Here are the basics of traffic-stop law, as found in a long line of cases from the Eleventh Circuit, which covers Alabama, Georgia, and Florida:

* The Fourth Amendment protects individuals from unreasonable searches and seizures. U.S. Const. amend. IV. “A traffic stop is a seizure within the meaning of the Fourth Amendment.” United States v. Purcell, 236 F.3d 1274, 1277 (11th Cir., 2001)

* Ordinarily, when a citation or warning has been issued and all record checks have been completed and come back clean, the legitimate investigative purpose of the traffic stop is fulfilled. United States v. Simms, 385 F.3d 1347, 1353 (11th Cir., 2004)

* However, an officer may detain an individual beyond the purposes of the traffic stop if there is “articulable suspicion illegal activity has occurred or is occurring” or if the driver consents. United States v.
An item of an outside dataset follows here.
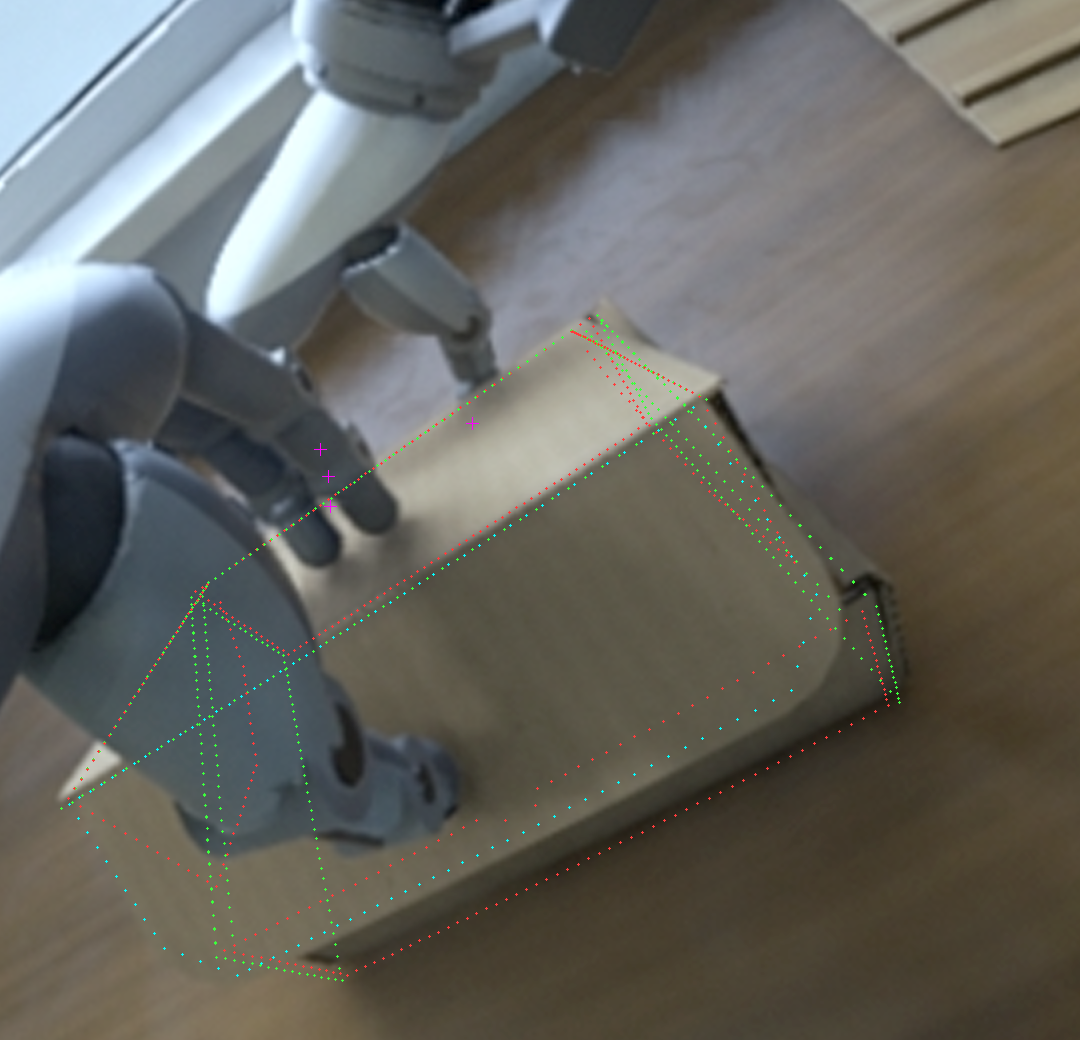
Pruitt, 174 F.3d 1215, 1220 (11th Cir., 1999).

DeHart claimed I had rolled through a stop sign while making a left-hand turn at a "T intersection" in our neighborhood. I immediately told him I did not roll through the stop sign, and we have shown that DeHart likely could not even see the stop sign in question from his stated location. (For the record, I believe DeHart was waiting for us at or near the North Shelby County Library, where he made the stop. I don't think he was anywhere in the vicinity to see me stop and turn left at the T intersection.)

DeHart had no probable cause to believe a traffic violation had occurred, so his traffic stop amounted to an unreasonable seizure from the outset. But he really stepped in doo-doo by prolonging the stop to hand us court papers. The "legitimate purpose" of the traffic stop had been fulfilled at that point, and DeHart could only detain us further based on "an articulable suspicion illegal activity has occurred or is occurring."

Clearly, Mrs. Schnauzer and I were not engaged in criminal activity in the parking lot of the North Shelby County Library in broad daylight. 

That means DeHart went way beyond his lawful boundaries, simply to serve a lawsuit on Rob Riley's behalf. In the process, the deputy probably engaged in a criminal act, and if we have a say in the matter, his law-enforcement career might soon be over.